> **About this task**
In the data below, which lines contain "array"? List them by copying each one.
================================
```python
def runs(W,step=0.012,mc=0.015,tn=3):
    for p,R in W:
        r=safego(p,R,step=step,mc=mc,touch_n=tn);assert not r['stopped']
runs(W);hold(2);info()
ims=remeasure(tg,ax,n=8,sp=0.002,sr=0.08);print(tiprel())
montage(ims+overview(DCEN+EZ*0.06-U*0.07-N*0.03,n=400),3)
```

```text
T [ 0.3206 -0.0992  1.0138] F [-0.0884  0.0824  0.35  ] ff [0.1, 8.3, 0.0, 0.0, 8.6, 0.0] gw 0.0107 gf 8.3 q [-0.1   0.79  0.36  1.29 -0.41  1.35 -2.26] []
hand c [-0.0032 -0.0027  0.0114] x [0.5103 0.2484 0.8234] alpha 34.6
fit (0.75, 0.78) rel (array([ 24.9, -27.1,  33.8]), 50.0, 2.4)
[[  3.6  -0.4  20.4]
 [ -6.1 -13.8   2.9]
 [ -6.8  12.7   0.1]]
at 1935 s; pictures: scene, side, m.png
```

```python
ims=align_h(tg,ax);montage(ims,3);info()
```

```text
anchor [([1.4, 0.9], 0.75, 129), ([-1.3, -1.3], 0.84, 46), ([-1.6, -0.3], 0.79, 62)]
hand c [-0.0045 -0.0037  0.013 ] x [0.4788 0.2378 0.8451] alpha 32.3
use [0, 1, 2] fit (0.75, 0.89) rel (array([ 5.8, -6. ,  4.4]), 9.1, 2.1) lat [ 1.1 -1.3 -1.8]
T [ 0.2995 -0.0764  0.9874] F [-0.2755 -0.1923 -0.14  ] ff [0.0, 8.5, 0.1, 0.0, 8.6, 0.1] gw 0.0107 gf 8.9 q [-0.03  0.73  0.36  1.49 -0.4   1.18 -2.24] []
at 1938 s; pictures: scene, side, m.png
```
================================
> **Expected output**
fit (0.75, 0.78) rel (array([ 24.9, -27.1,  33.8]), 50.0, 2.4)
use [0, 1, 2] fit (0.75, 0.89) rel (array([ 5.8, -6. ,  4.4]), 9.1, 2.1) lat [ 1.1 -1.3 -1.8]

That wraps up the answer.